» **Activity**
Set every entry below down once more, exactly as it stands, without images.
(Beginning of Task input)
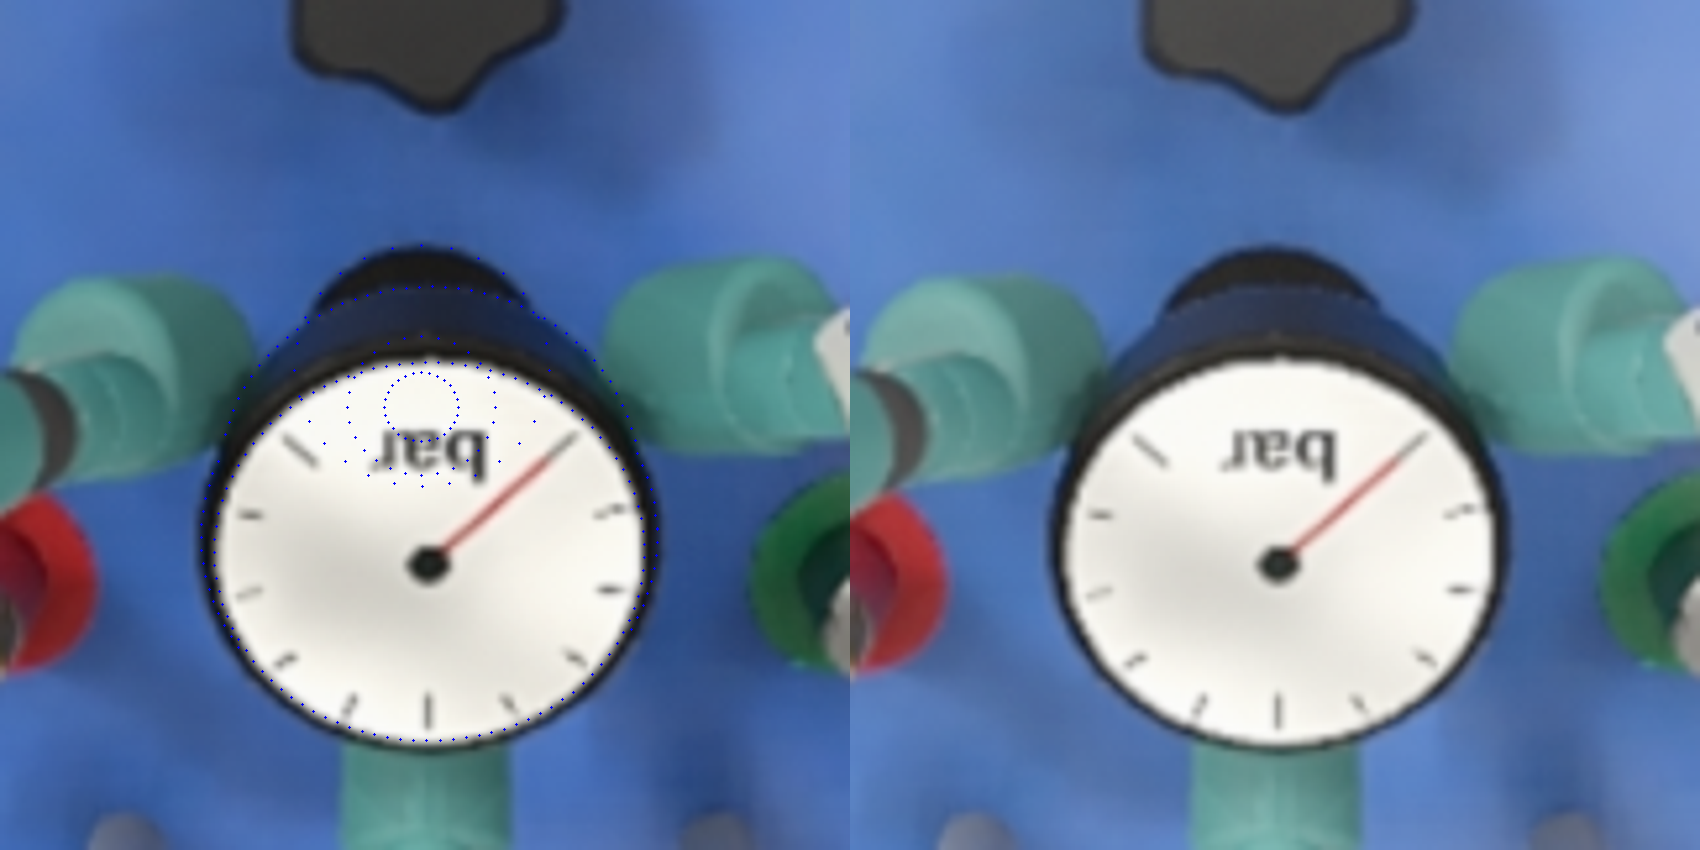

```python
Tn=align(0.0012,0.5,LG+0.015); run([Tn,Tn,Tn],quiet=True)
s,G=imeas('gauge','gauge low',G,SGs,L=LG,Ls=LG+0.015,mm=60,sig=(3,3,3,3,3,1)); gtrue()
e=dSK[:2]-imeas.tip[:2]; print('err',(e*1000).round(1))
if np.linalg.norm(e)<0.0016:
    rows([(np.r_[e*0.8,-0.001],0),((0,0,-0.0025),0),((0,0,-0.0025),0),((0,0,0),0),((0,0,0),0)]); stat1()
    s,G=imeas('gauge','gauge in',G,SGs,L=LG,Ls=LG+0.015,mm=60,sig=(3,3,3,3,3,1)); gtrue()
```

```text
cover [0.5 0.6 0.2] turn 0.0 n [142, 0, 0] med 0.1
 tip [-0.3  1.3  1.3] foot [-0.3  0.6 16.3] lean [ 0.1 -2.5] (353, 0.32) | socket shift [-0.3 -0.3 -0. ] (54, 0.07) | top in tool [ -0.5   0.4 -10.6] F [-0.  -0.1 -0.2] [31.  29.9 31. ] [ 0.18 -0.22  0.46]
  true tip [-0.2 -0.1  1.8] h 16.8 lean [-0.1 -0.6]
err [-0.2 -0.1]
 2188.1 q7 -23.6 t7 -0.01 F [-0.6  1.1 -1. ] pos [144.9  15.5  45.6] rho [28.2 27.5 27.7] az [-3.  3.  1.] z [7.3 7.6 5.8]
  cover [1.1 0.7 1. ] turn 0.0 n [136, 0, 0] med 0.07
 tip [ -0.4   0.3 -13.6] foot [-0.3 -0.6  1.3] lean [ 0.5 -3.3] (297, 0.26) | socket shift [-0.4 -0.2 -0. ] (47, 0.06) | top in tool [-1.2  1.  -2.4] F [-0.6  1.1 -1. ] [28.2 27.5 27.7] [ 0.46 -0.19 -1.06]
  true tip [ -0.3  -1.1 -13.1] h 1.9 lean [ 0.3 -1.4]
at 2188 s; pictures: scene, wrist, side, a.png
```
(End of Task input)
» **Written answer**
```python
Tn=align(0.0012,0.5,LG+0.015); run([Tn,Tn,Tn],quiet=True)
s,G=imeas('gauge','gauge low',G,SGs,L=LG,Ls=LG+0.015,mm=60,sig=(3,3,3,3,3,1)); gtrue()
e=dSK[:2]-imeas.tip[:2]; print('err',(e*1000).round(1))
if np.linalg.norm(e)<0.0016:
    rows([(np.r_[e*0.8,-0.001],0),((0,0,-0.0025),0),((0,0,-0.0025),0),((0,0,0),0),((0,0,0),0)]); stat1()
    s,G=imeas('gauge','gauge in',G,SGs,L=LG,Ls=LG+0.015,mm=60,sig=(3,3,3,3,3,1)); gtrue()
```

```text
cover [0.5 0.6 0.2] turn 0.0 n [142, 0, 0] med 0.1
 tip [-0.3  1.3  1.3] foot [-0.3  0.6 16.3] lean [ 0.1 -2.5] (353, 0.32) | socket shift [-0.3 -0.3 -0. ] (54, 0.07) | top in tool [ -0.5   0.4 -10.6] F [-0.  -0.1 -0.2] [31.  29.9 31. ] [ 0.18 -0.22  0.46]
  true tip [-0.2 -0.1  1.8] h 16.8 lean [-0.1 -0.6]
err [-0.2 -0.1]
 2188.1 q7 -23.6 t7 -0.01 F [-0.6  1.1 -1. ] pos [144.9  15.5  45.6] rho [28.2 27.5 27.7] az [-3.  3.  1.] z [7.3 7.6 5.8]
  cover [1.1 0.7 1. ] turn 0.0 n [136, 0, 0] med 0.07
 tip [ -0.4   0.3 -13.6] foot [-0.3 -0.6  1.3] lean [ 0.5 -3.3] (297, 0.26) | socket shift [-0.4 -0.2 -0. ] (47, 0.06) | top in tool [-1.2  1.  -2.4] F [-0.6  1.1 -1. ] [28.2 27.5 27.7] [ 0.46 -0.19 -1.06]
  true tip [ -0.3  -1.1 -13.1] h 1.9 lean [ 0.3 -1.4]
at 2188 s; pictures: scene, wrist, side, a.png
```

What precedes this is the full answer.